Wenn man bedenkt, wie vertraut ihnen ein Finger war, der die Heilige Schrift abfährt, wussten sie vielleicht nur zu gut, wohin sich die Diskussion entwickelt hätte. Es hätte sich die Frage nach
dem Verhältnis von geschriebenem Wort und Bedeutung ergeben, die Möglichkeiten und Grenzen der Auslegung und Interpretation von Texten sowie die Frage, wie das Gebot unter römischer Besatzung
gelebt werden soll. Es wäre eben um ein geistliches Verständnis der Texte gegangen, das gegen die mechanische Auslegung natürlich obsiegt hätte.
Schließlich richtete sich Jesus wieder auf und gab die Antwort: „Wer von euch ohne Sünde ist, werfe als Erster einen Stein auf sie.“ (Joh 8,7)
Wie hatte Jesus die Ausgangsfrage damit eigentlich beantwortet? In mehrfacher Hinsicht:
Die Frau verdiente die Todesstrafe. Als Richter (der er ja eigentlich gar nicht war aber dessen Amt er hier irgendwie simulieren sollte) hatte er das Recht, zu bestimmen, wer den ersten Stein
werfen sollte. Das war in manchen Fällen in der Tora geregelt, z.B. sollte die Hand des nächsten Betroffenen gegen ihn sein und erst danach das ganze Volk an anderer Stelle kam den Zeugen diese
Pflicht und Verantwortung zu. In anderen Fällen war keine feste Reihenfolge geregelt, so dass möglicherweise der Richter das Recht des ersten Steines vergeben konnte. Und genau davon hätte Jesus
hier Gebrauch gemacht.
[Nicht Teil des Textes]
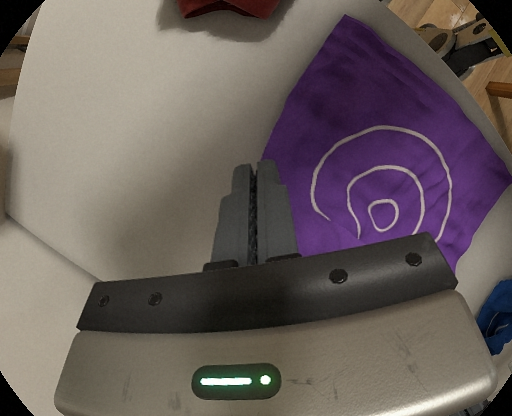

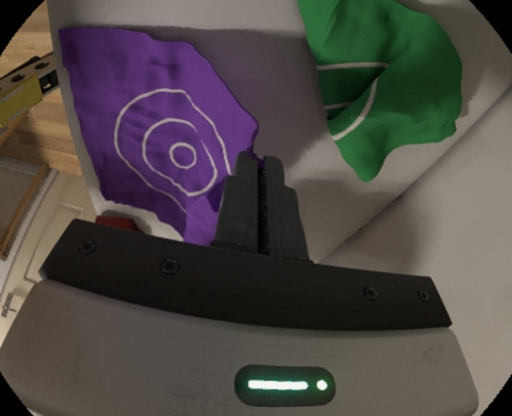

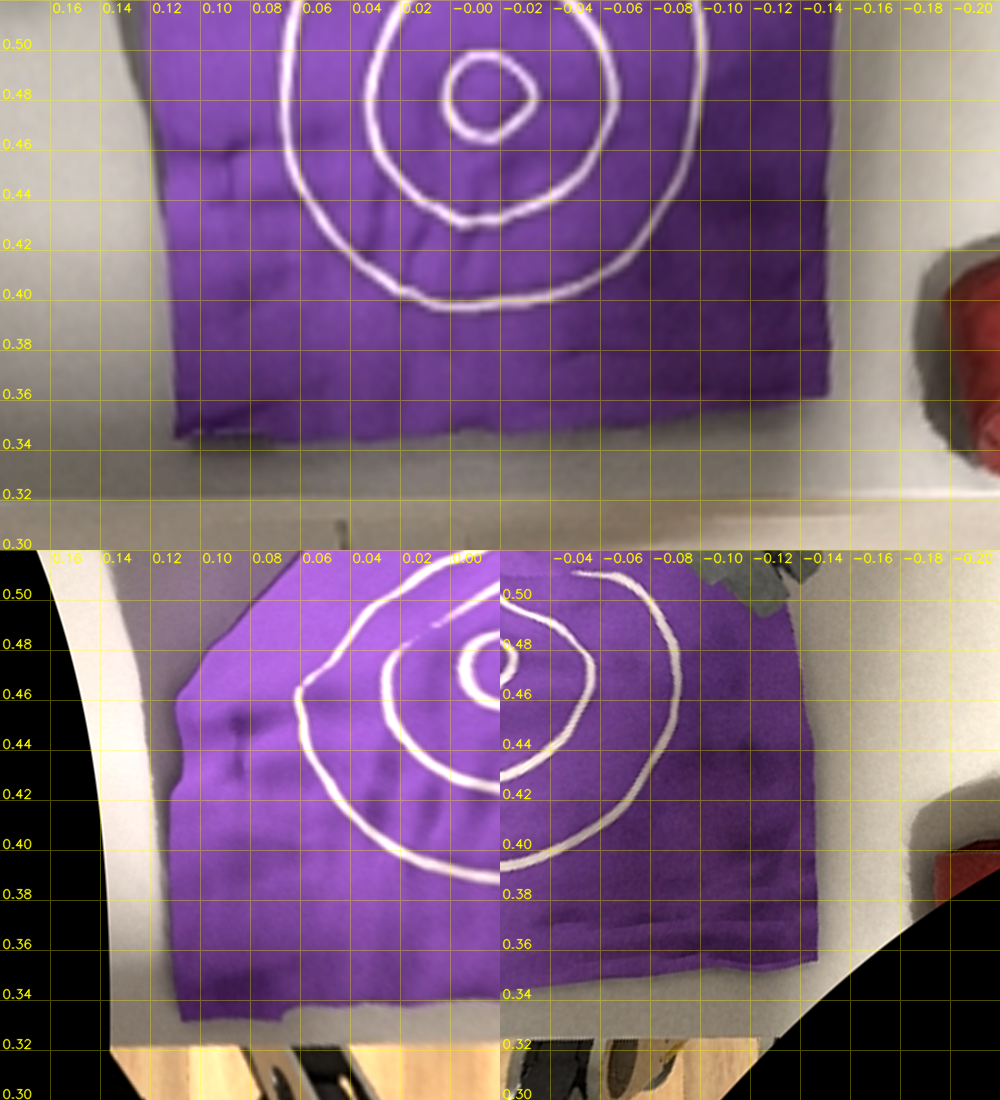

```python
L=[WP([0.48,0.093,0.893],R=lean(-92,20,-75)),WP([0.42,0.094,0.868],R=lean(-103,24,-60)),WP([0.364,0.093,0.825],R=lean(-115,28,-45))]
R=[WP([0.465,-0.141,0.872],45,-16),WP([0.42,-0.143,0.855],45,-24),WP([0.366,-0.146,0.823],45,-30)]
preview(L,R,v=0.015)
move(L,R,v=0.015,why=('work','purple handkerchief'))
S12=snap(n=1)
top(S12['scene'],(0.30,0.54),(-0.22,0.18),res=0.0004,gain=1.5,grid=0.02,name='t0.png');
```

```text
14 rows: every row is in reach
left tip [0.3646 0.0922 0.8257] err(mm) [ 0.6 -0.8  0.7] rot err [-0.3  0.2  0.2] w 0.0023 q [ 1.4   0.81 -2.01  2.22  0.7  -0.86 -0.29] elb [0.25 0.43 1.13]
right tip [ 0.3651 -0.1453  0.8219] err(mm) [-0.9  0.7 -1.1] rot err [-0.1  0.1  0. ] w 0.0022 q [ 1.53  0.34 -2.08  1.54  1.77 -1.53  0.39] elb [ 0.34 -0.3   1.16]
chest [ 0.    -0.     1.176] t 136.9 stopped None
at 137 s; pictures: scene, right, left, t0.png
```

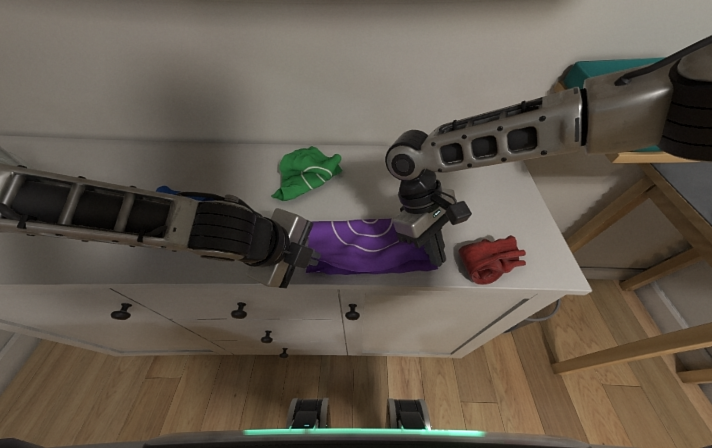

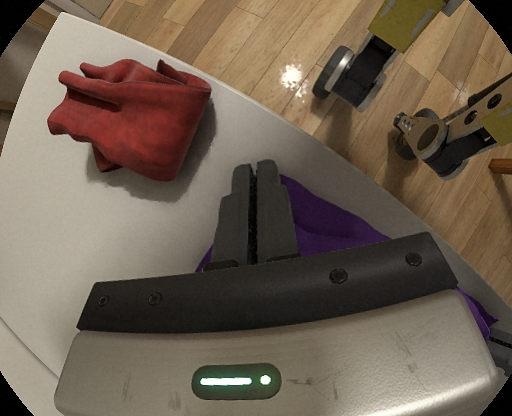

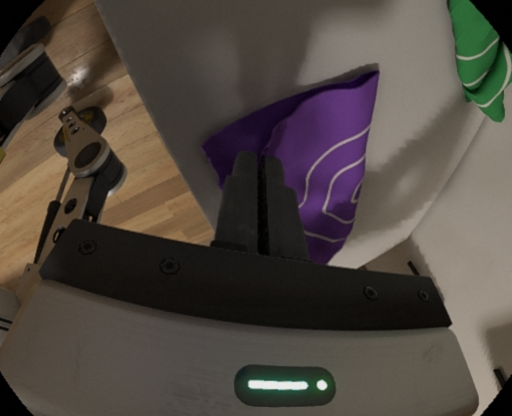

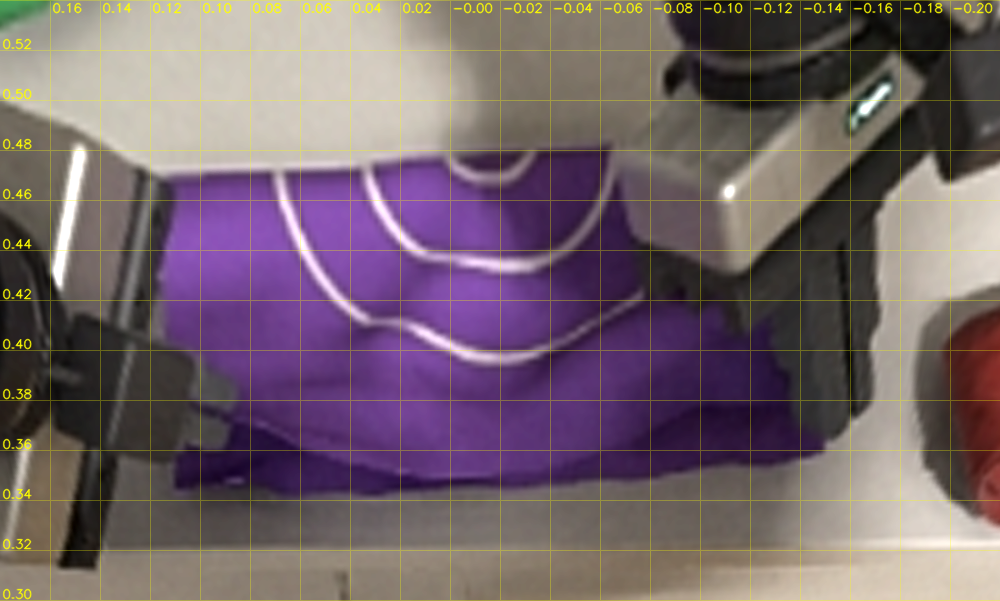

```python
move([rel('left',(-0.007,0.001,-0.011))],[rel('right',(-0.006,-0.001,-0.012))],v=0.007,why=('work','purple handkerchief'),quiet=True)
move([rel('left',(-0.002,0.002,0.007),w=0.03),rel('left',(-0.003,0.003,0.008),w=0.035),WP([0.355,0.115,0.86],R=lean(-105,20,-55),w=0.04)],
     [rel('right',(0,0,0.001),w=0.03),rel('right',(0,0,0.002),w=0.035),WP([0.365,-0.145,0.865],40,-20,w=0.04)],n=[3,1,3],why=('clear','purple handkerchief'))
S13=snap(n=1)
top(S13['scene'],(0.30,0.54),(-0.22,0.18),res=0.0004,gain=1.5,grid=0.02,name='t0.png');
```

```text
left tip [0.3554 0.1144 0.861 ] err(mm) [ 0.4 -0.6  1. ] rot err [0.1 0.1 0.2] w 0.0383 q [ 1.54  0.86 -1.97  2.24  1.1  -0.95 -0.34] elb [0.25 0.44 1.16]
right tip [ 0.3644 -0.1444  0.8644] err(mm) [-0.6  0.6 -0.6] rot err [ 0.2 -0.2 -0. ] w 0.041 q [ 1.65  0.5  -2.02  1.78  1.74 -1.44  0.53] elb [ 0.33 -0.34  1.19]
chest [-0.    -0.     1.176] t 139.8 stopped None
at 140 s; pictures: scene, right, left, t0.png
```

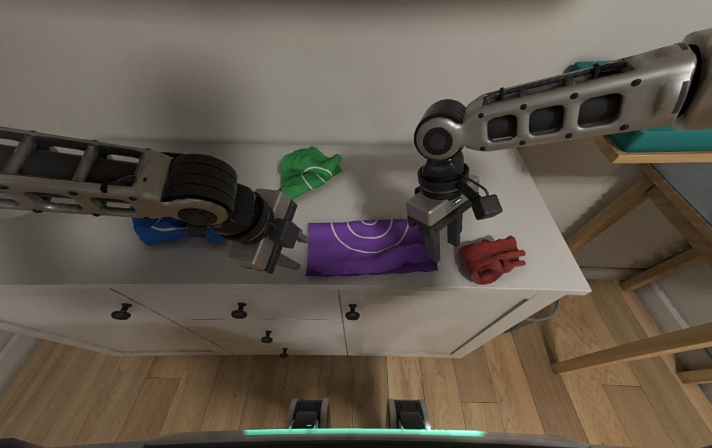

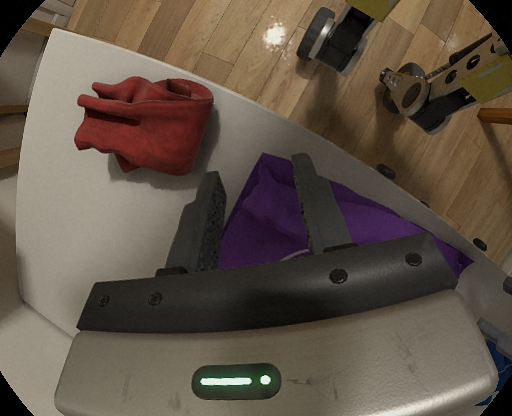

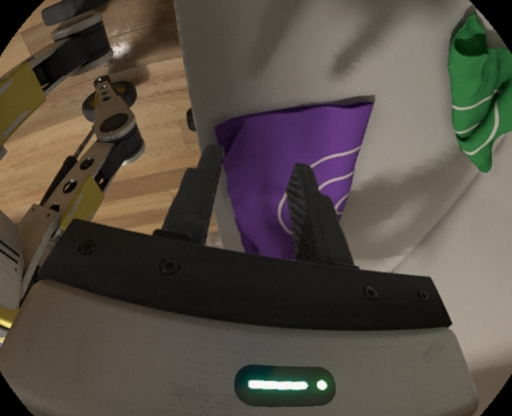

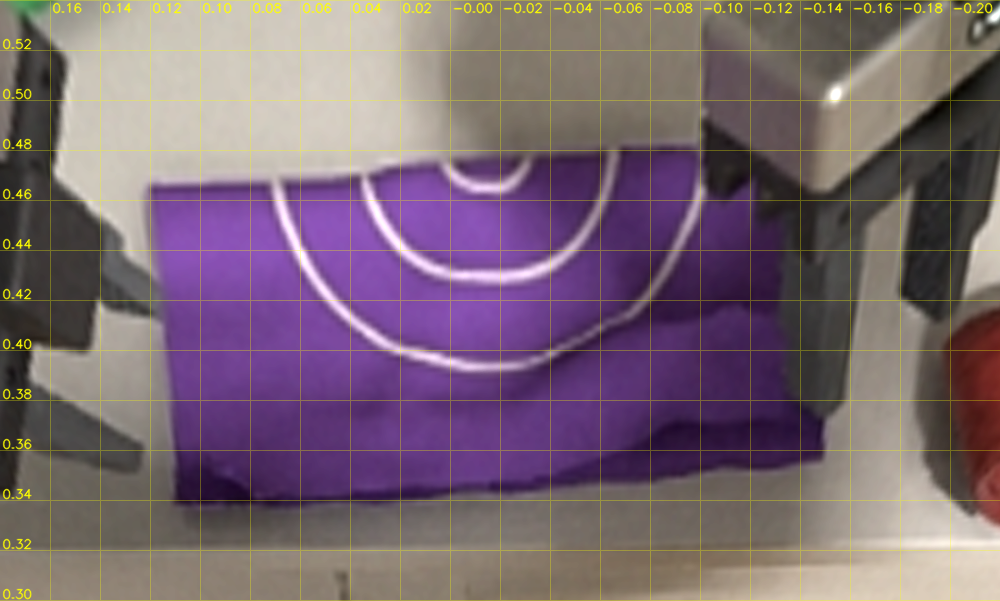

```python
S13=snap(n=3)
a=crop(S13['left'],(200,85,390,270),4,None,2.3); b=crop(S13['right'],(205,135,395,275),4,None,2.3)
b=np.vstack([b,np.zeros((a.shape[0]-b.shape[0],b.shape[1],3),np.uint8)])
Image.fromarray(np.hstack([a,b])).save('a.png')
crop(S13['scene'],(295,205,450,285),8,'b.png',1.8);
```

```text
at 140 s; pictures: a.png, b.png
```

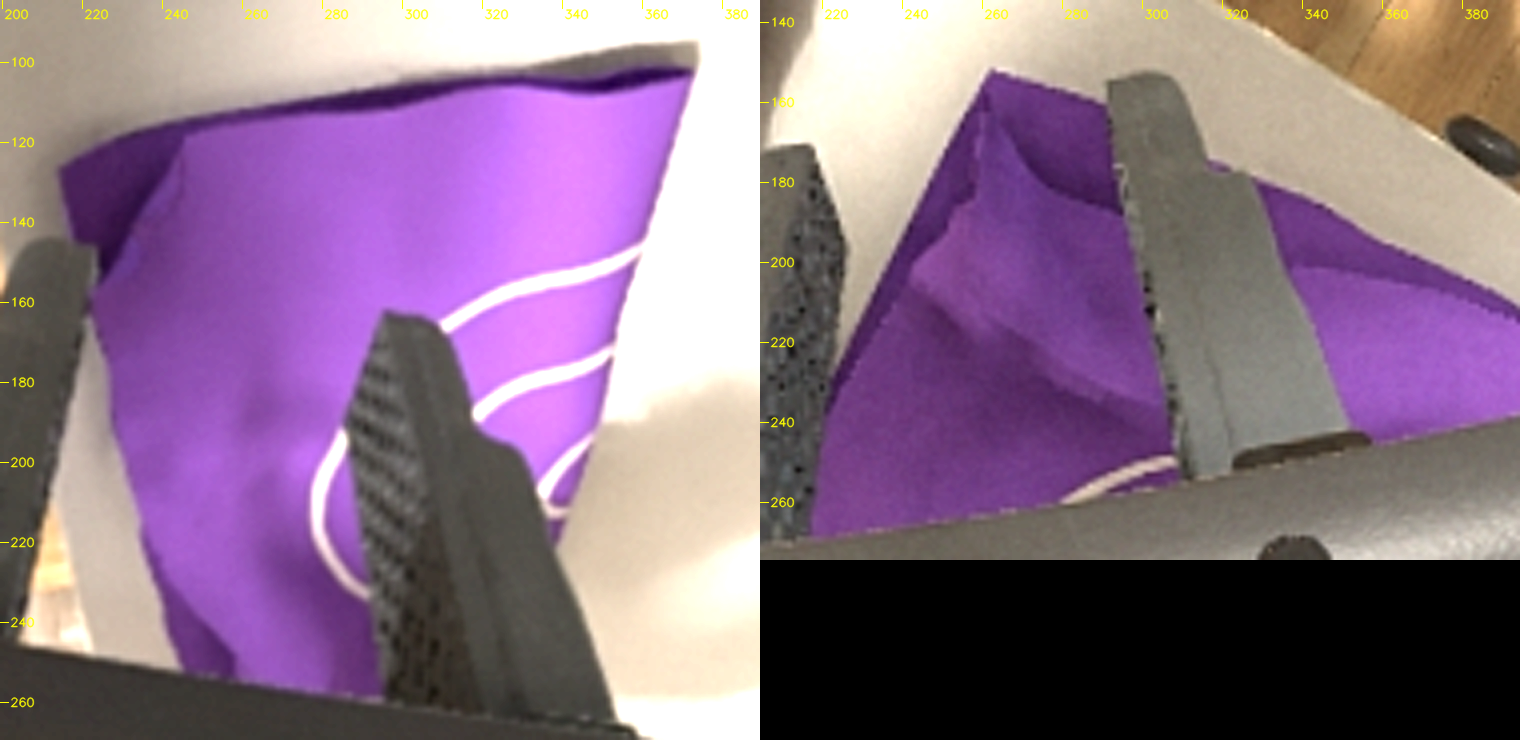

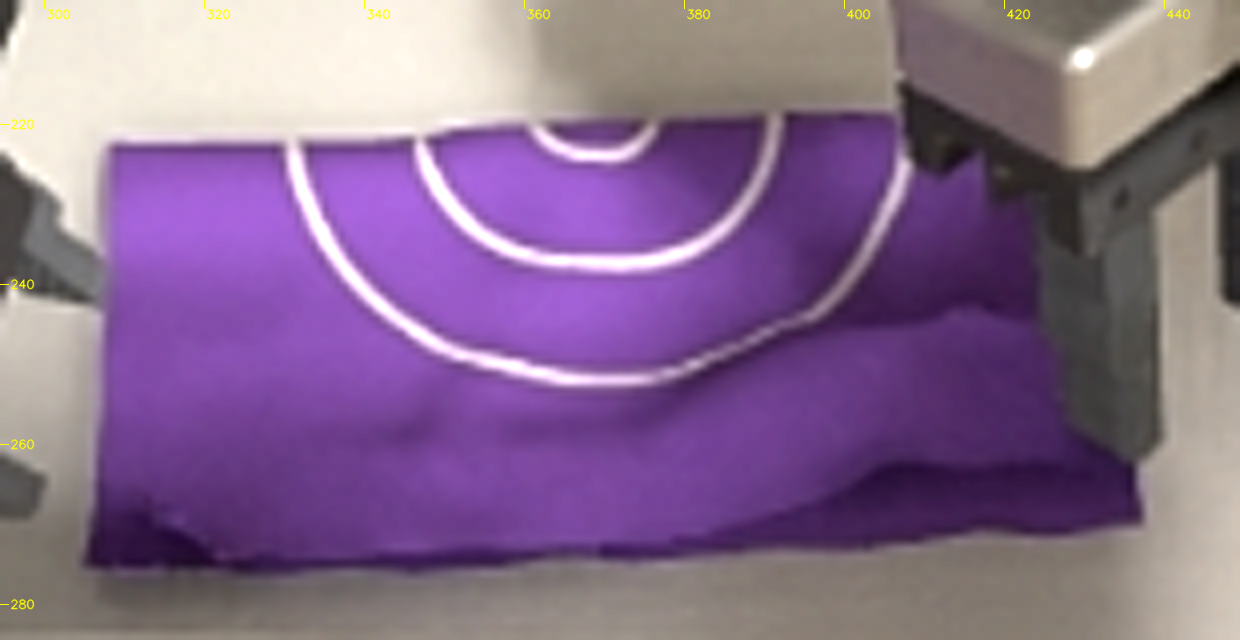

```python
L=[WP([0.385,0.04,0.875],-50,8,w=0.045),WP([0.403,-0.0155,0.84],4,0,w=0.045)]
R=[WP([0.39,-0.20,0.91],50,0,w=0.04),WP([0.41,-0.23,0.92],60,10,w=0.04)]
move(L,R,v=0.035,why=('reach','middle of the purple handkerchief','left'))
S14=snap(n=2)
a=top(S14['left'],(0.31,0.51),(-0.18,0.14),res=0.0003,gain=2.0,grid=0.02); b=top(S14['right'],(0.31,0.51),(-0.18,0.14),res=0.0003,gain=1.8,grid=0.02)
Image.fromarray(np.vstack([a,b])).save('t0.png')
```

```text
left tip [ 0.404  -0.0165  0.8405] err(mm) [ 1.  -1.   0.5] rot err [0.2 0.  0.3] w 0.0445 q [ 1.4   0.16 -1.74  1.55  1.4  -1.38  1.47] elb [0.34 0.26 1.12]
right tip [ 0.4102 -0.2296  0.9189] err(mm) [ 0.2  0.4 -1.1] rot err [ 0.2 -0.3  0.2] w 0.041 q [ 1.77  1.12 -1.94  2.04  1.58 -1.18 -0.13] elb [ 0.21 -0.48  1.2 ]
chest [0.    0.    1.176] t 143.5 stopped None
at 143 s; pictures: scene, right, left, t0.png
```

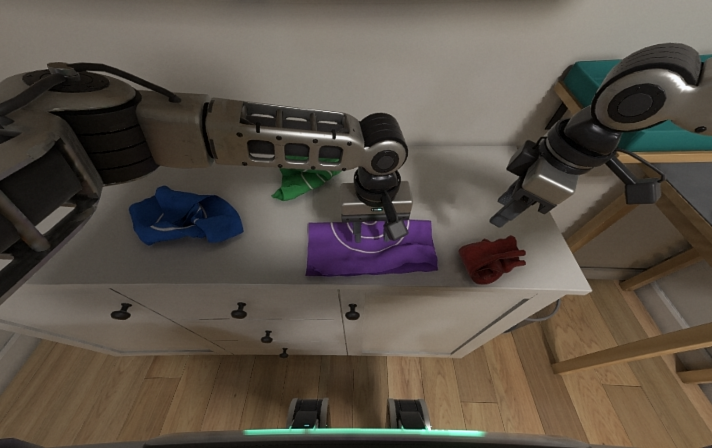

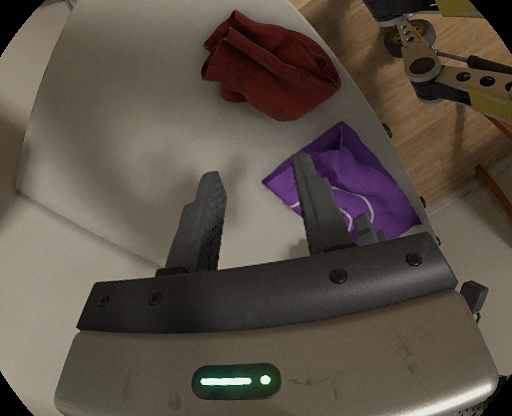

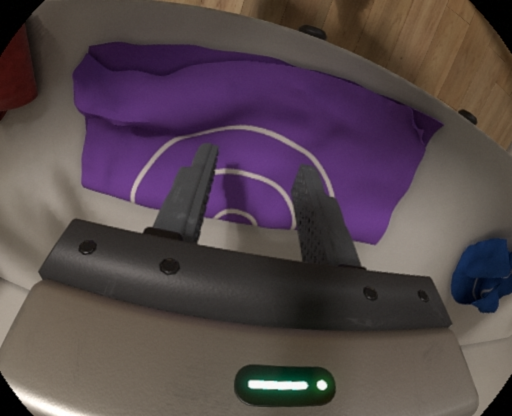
Diese Regelung hatte wohl den Sinn, dass die Steinigung nicht aus einer Volkswut heraus entstehen durfte und u.U. an der Pflicht des ersten Steinwerfers scheitern konnte.
Wenn ein Zeuge z.B. nicht bereit war, vor dem ganzen Volk den ersten Stein zu werfen, konnte man sein Zeugnis nicht ernst nehmen und die Steinigung durfte nicht durchgeführt werden. Das Scheitern
der Steinigung war also vom Gesetz in diesen Fällen gewollt.
Jesus hätte das Recht dem Ehemann der Frau zusprechen können oder dem Zeugen - falls es nicht der Ehemann war. Seine Wahl hat allerdings die Situation berücksichtigt, dass nämlich keiner der
Beteiligten in irgendeiner Form befugt war, ein Urteil zu fällen. Es war ein Gespräch unter Privatpersonen, und hier galt das Verbot zu richten, das Jesus ja mehrfach wiederholt (Mt 7,3).
Mit seiner Auslegung hat Jesus also das Gesetz so angewendet, wie man es anwenden muss, wenn man es als Ausdruck von Gottes Willen versteht. Auf diese Weise ließ er das Gesetz gerade in Kraft und
lenkte den Blick darauf, dass Auslegung ein Beziehungsakt ist und eine mechanische Umsetzung von Textbausteinen der Absicht des Autors zuwider laufen kann. Aus der Schrift als Beziehungsgeschehen
wird dann nur noch ein blindes Abtasten von Schreibbewegungen, ohne erkennbaren Text. Es ist dann, als würde man mit dem Finger auf den Steinboden schreiben wollen.